Who was to say that Lucas deserved anything? Lucas was nothing more than just another spoiled little rich boy, ruining everything to get the one thing he arbitrarily decided he just needed to have. How could Marty feel bad for Lucas? Lucas had more money than Marty could even fathom. The boy had his own apartment while Marty was slumming it in a trailer park, and yet Marty still felt bad for him. Yet Marty still was meant to feel bad for ruining his perfect wealthy little privileged life.
Maybe Marty didn't like Lucas at all. Maybe he just wanted a taste, needed a piece. Maybe he had grown up a poor boy, coveting the belongings of a friend so much he grew to misconstrue the feelings to be romantic. Marty was poor--he had nothing-- raised to find and scrounge for every meal handed on a silver platter. Maybe Marty wanted Lucas as a means to an end, a means to survival.

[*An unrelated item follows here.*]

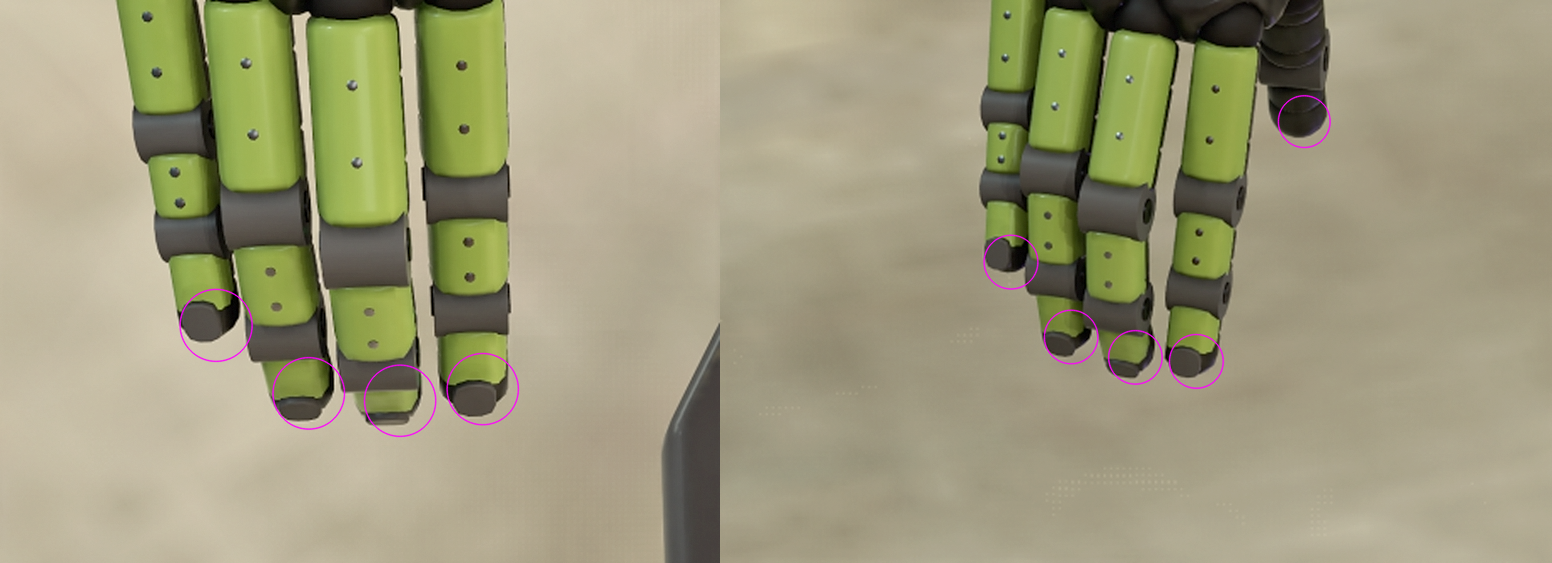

Marty stopped himself, letting his black hair flop onto the chilled window, breath fogging on the glass. That wasn't true, and he knew it. Marty knew Lucas had an awful home life and more than his fair share of mental problems. His mother always said that sayings like "more money more problems" were just things rich people said to prevent those they abuse from rising against them. To cast doubt on their lavish lifestyle. Marty fun he didn't believe that. Lucas had everything handed to him.. and yet he and Marty were in the same spot, lusting after someone oblivious.. only Lucas had the courage to get out. Courage not wealth... wealth had done nothing but screw up Lucas' home life.. and Marty and his mother had grown very close over the years.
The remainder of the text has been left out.